Luis Escobar, assistant professor, fish and wildlife conservation, College of Natural Resources and Environment. Ongoing global change projects in the Escobar lab include the role of aquatic and terrestrial invasive species in disease transmission, effects of climate change on the burden of vector-borne and water-borne diseases, and the development of analytical methods to assess the impacts of global change on biodiversity and diseases. Escobar’s lab focuses on the distribution of biodiversity, including parasites and pathogens at global scales, and under past, current, and future environmental conditions. Escobar is particularly interested in the use of ecoinformatics to study infectious diseases of fish and wildlife origin.

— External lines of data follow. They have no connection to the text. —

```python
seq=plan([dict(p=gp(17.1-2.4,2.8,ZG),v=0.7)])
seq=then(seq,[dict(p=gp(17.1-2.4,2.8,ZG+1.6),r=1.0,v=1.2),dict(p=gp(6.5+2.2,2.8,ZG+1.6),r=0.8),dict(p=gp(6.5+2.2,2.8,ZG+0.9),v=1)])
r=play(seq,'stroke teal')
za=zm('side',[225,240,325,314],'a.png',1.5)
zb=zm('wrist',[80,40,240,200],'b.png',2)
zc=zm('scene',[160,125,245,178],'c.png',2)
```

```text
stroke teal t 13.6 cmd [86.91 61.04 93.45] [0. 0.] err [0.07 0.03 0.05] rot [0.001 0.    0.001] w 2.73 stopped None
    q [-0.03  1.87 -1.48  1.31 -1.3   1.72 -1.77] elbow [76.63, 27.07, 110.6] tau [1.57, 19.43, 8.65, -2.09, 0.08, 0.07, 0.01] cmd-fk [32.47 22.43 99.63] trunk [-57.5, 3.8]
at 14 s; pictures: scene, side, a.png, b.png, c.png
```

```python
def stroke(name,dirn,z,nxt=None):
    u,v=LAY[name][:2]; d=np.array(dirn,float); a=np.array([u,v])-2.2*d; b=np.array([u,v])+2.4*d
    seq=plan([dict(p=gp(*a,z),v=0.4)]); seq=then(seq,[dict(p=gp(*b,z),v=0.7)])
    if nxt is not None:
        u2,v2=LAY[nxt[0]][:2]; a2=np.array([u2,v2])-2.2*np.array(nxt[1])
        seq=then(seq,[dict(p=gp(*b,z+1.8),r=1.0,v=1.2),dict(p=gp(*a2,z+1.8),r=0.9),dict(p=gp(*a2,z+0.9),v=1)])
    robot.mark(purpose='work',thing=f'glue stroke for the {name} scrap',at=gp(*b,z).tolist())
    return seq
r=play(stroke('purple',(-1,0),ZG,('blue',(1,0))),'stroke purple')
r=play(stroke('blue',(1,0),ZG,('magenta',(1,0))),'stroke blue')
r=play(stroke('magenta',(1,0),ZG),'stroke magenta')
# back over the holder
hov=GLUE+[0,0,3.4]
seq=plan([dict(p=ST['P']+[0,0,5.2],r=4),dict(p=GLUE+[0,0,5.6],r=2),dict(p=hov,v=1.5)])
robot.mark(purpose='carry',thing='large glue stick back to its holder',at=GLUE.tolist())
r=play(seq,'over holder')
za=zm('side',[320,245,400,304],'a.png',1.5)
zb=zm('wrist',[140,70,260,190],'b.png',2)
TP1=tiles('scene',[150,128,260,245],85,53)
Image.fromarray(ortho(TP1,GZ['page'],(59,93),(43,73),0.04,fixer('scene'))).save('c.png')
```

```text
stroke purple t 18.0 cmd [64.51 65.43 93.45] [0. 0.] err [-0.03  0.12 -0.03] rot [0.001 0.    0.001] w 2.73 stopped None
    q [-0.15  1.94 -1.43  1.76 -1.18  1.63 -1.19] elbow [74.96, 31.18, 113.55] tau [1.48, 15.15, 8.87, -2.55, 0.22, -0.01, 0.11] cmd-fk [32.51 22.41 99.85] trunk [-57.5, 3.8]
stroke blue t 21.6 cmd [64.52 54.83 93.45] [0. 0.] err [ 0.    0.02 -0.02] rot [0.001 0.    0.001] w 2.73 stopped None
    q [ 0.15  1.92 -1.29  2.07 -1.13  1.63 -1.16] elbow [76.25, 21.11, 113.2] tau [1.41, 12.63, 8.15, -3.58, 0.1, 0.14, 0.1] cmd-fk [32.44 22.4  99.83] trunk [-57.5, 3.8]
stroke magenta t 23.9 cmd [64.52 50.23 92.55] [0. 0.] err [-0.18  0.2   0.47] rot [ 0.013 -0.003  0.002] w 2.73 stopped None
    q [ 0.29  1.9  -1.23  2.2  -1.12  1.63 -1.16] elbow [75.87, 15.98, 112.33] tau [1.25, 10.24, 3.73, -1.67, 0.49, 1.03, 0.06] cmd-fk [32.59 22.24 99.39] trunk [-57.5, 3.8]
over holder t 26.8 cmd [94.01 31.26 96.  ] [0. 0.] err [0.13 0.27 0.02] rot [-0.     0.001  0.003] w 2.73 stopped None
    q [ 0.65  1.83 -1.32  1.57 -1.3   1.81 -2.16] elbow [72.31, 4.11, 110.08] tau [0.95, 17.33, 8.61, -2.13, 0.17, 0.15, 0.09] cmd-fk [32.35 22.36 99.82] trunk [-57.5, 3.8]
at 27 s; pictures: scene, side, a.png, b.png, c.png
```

Quinn Thomas, associate professor, forest resources and environmental conservation, College of Natural Resources and Environment. Thomas’ research group studies the forest and freshwater ecosystems upon which society depends. They use quantitative models to simulate how ecosystems change over time in response to land-use, climate change, atmospheric deposition, and management. Additionally, they measure carbon, water, and energy exchange between ecosystems and the atmosphere using eddy-covariance and biometeorology sensors.  Finally, they forecast the future of ecosystems by combining observations and ecosystem models using Bayesian statistical techniques. Thomas leads an NSF-funded effort to galvanize the field of ecological forecasting using data from the National Ecological Observatory Network, an effort that includes Leah Johnson on the leadership team.

Johnson, Childs, Escobar, and Thomas will focus on mathematic and computational modeling across multiple problem spaces related to infectious disease, climate change, invasive species, and other aspects of rapid environmental change.

“I’m excited at this point in my career to expand the group of people I work with across campus while still representing my home department in the College of Natural Resources and Environment. A career is a set of chapters, and this chapter’s move to Steger Hall will enable me to create new collaborations with quantitative and computational scientists from different departments who are interested in solving problems at the environment-human interface,” Thomas said.